= Edna Watson =

Bermudan politician

Edna Irene Watson MCP (2 August 1895, Montreal - 1 March 1976) was a Bermudian politician, physiotherapist, and social reformer. In 1948 she and Hilda Aitken became the first women elected to the House of Assembly of Bermuda, marking a milestone in the island's political history.

She represented the Paget parish from 1948 to 1953 after a campaign by The Women's Suffrage Society for her election to the House of Assembly.

==Biography==

Watson was born on August 2, 1895, in Montreal, Canada, and trained as a physiotherapist at McGill University. Before her marriage, she worked in Toronto and Winnipeg treating Canadian servicemen returning from the First World War.

She first visited Bermuda in 1924 with her husband, Robert B. Watson, a merchant and Royal Canadian Air Force gunner, and the couple settled on the island three years later. They built a home in Paget, where they operated a guest house and small farm. After her husband's death in 1938, Watson returned temporarily to Canada.

===Cavalier air crash (1939)===

In 1939, nearly a decade before entering politics, Watson gained national recognition for her heroism following the crash of Imperial Airways’ flying boat Cavalier en route from New York to Bermuda. She was among ten survivors who endured almost eleven hours in the Atlantic Ocean after the aircraft went down.

Watson was credited with saving the life of the injured captain, Roland Alderson, by keeping him afloat and encouraging other survivors until rescue arrived.

For her actions, she received the Royal Humane Society’s Silver Medal for "saving life at great personal risk", presented later that year by the Governor of Bermuda, Sir Reginald Hildyard.

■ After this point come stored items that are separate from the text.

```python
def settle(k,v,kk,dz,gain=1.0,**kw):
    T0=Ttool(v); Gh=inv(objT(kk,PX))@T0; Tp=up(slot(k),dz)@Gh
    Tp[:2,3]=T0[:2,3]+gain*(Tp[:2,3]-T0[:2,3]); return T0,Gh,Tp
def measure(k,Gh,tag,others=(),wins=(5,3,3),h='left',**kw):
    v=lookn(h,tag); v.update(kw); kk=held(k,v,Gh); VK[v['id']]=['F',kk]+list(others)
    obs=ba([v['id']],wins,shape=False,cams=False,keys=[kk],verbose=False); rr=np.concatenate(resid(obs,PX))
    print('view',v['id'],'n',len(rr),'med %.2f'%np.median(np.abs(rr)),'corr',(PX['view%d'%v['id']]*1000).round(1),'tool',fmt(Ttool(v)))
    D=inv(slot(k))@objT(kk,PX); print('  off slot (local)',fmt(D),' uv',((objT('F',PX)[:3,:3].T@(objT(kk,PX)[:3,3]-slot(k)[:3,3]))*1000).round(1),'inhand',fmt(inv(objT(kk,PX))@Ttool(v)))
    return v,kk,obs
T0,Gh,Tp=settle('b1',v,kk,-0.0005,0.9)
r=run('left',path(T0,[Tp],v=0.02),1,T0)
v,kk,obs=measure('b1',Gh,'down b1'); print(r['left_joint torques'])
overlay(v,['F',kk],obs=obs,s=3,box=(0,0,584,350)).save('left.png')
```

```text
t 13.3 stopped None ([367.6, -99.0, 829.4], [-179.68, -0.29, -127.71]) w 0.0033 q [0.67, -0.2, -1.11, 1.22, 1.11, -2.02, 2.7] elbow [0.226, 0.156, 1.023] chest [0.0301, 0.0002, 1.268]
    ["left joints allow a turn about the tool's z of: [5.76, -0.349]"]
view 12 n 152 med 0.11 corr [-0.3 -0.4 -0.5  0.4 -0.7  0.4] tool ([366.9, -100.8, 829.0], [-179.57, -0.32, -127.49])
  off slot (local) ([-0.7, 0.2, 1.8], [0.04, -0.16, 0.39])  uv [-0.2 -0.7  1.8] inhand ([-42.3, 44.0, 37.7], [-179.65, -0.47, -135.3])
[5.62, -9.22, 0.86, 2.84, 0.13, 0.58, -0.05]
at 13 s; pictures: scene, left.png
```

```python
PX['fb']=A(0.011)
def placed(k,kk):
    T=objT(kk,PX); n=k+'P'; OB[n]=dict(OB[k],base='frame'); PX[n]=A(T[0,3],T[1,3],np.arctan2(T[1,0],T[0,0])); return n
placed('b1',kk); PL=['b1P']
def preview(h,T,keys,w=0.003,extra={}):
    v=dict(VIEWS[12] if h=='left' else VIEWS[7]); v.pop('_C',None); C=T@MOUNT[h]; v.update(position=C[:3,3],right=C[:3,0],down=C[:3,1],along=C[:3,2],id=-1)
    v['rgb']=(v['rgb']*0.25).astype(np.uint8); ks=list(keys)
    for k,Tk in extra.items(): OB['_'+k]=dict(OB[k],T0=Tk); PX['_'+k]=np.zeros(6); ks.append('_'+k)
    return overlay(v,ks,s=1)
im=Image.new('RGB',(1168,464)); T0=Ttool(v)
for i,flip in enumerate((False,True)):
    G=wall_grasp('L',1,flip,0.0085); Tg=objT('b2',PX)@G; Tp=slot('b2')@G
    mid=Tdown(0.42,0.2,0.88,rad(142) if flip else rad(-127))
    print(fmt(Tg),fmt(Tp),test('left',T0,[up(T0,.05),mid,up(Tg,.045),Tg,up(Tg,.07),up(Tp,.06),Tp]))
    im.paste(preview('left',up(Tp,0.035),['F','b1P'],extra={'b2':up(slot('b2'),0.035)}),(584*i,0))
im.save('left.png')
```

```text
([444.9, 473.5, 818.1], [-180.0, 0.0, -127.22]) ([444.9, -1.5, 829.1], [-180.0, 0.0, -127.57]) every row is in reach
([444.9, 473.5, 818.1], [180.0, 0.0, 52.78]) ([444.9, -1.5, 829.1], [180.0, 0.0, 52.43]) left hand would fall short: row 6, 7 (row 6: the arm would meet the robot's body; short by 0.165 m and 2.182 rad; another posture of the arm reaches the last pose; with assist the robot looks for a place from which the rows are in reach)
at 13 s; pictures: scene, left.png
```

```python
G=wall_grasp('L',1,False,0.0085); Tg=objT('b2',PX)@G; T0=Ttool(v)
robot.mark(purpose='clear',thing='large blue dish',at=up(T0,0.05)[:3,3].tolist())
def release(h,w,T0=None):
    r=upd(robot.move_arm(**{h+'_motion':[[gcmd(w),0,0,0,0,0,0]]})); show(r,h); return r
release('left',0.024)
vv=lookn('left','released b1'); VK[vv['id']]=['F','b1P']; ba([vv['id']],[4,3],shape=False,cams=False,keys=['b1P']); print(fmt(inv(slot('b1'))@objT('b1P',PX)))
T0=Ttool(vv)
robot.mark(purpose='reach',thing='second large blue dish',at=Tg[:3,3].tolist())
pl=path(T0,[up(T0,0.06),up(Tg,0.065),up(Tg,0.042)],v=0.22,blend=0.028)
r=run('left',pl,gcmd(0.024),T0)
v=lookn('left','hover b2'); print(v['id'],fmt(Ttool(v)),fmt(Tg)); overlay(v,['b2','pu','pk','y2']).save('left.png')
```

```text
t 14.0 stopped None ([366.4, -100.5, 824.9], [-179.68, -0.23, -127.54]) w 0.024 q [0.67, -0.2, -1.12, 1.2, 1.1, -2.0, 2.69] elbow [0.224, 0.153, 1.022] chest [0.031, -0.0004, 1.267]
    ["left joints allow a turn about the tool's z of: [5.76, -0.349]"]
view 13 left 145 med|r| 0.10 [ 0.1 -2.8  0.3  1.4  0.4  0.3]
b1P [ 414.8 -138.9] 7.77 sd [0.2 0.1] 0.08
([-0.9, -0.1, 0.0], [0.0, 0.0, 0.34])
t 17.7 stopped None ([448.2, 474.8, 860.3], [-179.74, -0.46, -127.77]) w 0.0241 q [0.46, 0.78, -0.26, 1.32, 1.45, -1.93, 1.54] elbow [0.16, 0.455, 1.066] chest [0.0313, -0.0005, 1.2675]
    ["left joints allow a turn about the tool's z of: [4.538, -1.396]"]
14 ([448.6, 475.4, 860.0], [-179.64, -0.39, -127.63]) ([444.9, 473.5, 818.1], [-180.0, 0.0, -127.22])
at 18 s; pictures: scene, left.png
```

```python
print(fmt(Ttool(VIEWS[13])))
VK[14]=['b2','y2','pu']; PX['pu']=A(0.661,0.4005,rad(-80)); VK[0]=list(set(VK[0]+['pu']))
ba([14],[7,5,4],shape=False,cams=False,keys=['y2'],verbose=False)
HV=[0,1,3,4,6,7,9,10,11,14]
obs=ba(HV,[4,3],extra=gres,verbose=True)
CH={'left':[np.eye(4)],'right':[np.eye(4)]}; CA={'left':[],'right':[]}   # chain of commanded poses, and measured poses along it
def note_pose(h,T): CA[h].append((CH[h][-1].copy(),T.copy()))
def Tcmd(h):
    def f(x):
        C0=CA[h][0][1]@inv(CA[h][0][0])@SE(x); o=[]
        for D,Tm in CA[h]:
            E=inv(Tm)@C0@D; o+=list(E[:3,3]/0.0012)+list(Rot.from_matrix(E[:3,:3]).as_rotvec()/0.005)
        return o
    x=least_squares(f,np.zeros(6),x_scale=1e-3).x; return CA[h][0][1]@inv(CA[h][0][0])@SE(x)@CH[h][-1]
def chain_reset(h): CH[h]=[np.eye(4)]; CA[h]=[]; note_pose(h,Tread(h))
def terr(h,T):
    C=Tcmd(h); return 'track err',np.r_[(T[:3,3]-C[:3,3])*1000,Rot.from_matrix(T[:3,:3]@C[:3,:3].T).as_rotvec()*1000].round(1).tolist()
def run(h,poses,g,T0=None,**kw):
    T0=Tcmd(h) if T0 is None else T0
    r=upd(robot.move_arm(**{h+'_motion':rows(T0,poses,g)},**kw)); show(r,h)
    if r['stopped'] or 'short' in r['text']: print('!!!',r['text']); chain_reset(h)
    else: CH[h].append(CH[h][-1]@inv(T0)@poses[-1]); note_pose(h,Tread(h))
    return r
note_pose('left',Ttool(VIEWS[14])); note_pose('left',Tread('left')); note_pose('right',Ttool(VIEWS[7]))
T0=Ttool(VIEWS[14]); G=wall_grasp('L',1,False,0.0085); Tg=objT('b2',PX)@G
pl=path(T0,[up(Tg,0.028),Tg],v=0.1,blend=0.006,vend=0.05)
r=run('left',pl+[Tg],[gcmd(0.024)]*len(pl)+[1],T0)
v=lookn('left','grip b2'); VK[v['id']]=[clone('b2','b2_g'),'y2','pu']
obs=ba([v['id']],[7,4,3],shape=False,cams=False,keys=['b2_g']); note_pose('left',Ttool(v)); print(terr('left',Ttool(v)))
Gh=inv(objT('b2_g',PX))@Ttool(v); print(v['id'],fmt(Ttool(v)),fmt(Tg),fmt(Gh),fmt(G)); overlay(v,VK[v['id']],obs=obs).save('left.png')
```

Later that year she enlisted in the Canadian Army Medical Corps, serving as a physiotherapist in England and Italy during the Second World War.

==Political career==

Returning to Bermuda after the war, she entered politics in 1948. Following the extension of voting rights to female property owners, Watson stood for election as one of three women candidates in Bermuda's general election. She won the seat for Paget Parish, while Hilda Aitken was elected in Smith's, becoming together the first women to serve in the House of Assembly.

During her term, Watson chaired the Transport Control Board and the Social Welfare Board and later established the Committee of 25, which founded Bermuda's first children's convalescent hospital.